It's natural for people to want to help each other

FundsOnline - It's natural for people to want to help each other

Author: Debra Allcock Tyler, Chief Executive, DSC

It’s as natural as my dog’s sexual preferences and my nephew’s red hair.

My dog, a giant Bassett Hound called Arthur, is gay. Female dogs are in absolutely no danger of having to go home to their owners and explain sudden weight gain or have a difficult discussion about suing Arthur for puppy support. However, it’s a different story when he meets male dogs: his behaviour around them makes me wonder if we should have sent the feisty young chap to courtship school!

Watching Arthur (above) reminds me of how very natural homosexuality is in nature. It’s rarer than heterosexuality, just as having red hair, like my nephew Sam, is rarer than having black hair. But it is nonetheless obvious that both are natural occurrences.

Arthur’s sexuality was forefront in my mind as I was speaking at Queen’s University Belfast this week on the subject of trust and confidence in charities, and majoring on the value of asking what someone is thinking and observed behaviour.

We don’t know what’s going on in Arthur’s head as he pursues Dexter and Walt, the current objects of his passion, but we can see by his behaviour that he’s passionate about them in a way that he simply is not about female dogs. His behaviour gives us a pretty good indication of what’s going on in his head.

It is through observing people’s behaviour that I am reminded how completely natural it is for human beings to care about others. No matter how difficult life is for them, many human beings who see someone in need will try to help.
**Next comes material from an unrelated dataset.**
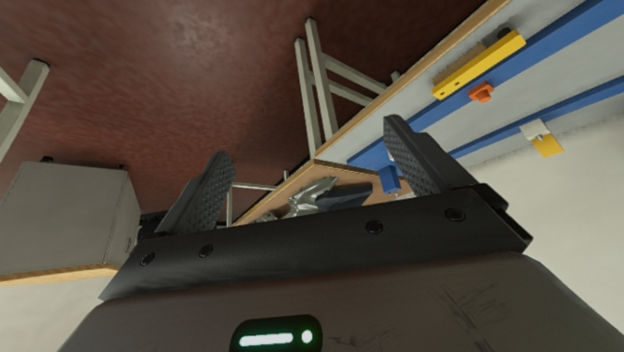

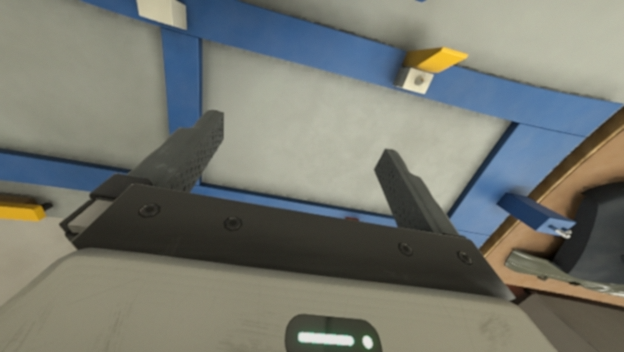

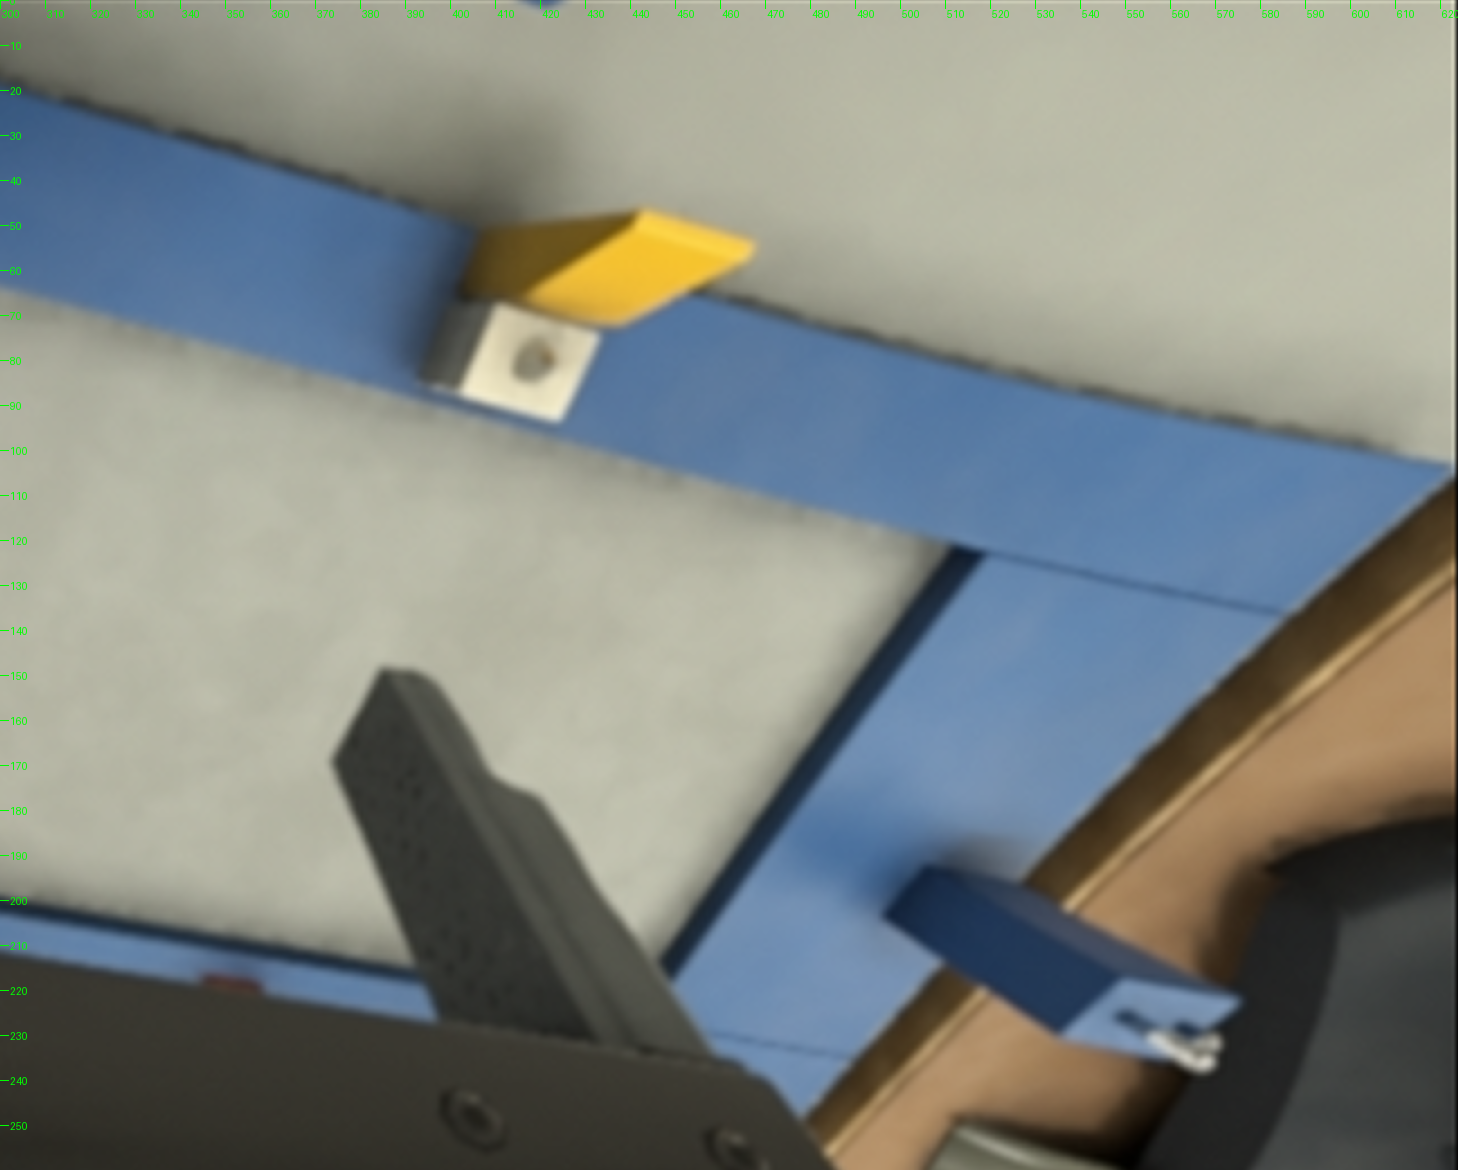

We see this in small ways when refugees share food, or sailors rescue migrants in dinghies, or folk take food around to a recently bereaved neighbour. We see it in the offer of help to people crossing the road or the donation of food to food banks. This compulsion to help others is in evidence all around us.

So ignore negative scare stories about people’s declining trust in charities, either in the media or perpetrated by the Charity Commission. Notwithstanding that the observed behaviour just doesn’t back up those assertions, the reality is that we don’t need to worry about people supporting our causes, because they are driven to help by their very nature.

It is right to keep our own house in order and to be grateful to and respectful of those who help us, but we need to stop jumping through the hoops and loops of this unverified narrative that people distrust and therefore won’t support charities.

Regular readers will know that I am wary of basing policy or decisions on opinion. I’m inclined to trust more what is done than what is said. My ex-husband told me he’d be faithful forever, before running off with a younger blonde. And only two months ago much of the current Cabinet were adamantly against prorogation, yet look where we are now.

Thus I rest my case.

People want to help each other: it’s as natural as Arthur’s sexual preferences and my nephew’s red hair.

This article first appeared on Third Sector.